Новый Мир Новый Мир - Новый Мир ( № 8 2008)
ХУДОЖЕСТВЕННЫЙ ДНЕВНИК ДМИТРИЯ БАВИЛЬСКОГО
“Берег Утопии” Тома Стоппарда в Российском Академическом Молодежном Театре (РАМТ)
Спектаклей три, то есть шесть антрактов, девять часов чистого сценического времени, 68 актеров, 70 персонажей, 1350 костюмов.
До РАМТа “Берег Утопии” (“Путешествие”, “Кораблекрушение” и “Выброшенные на берег”) ставился в Лондоне и в Нью-Йорке, но только в Москве все три пьесы решились со второй попытки (МХТ не потянул) выпустить одновременно.
Вот и вышел театральный марафон с погружением в историю ХIХ века, который начался в 12.00. Я пришел в РАМТ под сильным дождем, потом, во время каких-то перерывов, он прекращался, потом, во время следующего антракта, начинался снова...

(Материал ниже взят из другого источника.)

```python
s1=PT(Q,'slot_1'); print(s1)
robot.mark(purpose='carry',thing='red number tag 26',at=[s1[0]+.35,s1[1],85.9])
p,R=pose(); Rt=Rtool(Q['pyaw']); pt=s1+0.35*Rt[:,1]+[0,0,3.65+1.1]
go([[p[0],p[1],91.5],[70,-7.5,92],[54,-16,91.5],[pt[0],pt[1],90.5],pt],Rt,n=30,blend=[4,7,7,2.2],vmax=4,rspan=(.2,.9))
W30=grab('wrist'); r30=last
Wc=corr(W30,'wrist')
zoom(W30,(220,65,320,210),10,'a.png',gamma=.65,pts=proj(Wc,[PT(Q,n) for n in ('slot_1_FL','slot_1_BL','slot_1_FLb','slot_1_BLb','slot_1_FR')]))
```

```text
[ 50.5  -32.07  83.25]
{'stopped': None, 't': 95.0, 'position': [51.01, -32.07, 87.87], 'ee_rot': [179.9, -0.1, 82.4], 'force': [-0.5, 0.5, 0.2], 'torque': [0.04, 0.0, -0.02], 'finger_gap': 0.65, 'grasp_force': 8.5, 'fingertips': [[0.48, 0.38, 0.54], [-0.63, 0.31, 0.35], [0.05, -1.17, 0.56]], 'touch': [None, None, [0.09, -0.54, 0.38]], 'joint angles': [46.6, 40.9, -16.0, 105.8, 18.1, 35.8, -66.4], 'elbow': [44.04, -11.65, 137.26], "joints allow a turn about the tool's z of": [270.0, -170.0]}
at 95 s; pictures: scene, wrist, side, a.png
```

Из театра я вышел после 22.00 и не могу сказать, что сильно уставший. Несмотря на то что предварительно я внимательно прочитал пьесу, антракт, каждый раз предъявляемый звуком корабельной рынды, заставал меня едва ли не врасплох — настолько закапываешься во взаимоотношения персонажей, большая часть которых покрыта слоем хрестоматийной пыли.
Еще читая книжку1, отметил в каждой из сцен важность времени и места,
которые Стоппард скрупулезно фиксирует. Хронотоп, особенно это касается
“Путешествия”, первой части трилогии, — путаный, дорога движется в оба конца, чтобы сложиться в конечном счете ловким и берущим за душу пасьянсом.
Вполне по-голливудски, залихватски и очень современно, однако же я совершенно себе не представлял, как это может быть поставлено в театре — будут ли загораться титры или же время от времени по кромке колосников пробежит бегущая строка?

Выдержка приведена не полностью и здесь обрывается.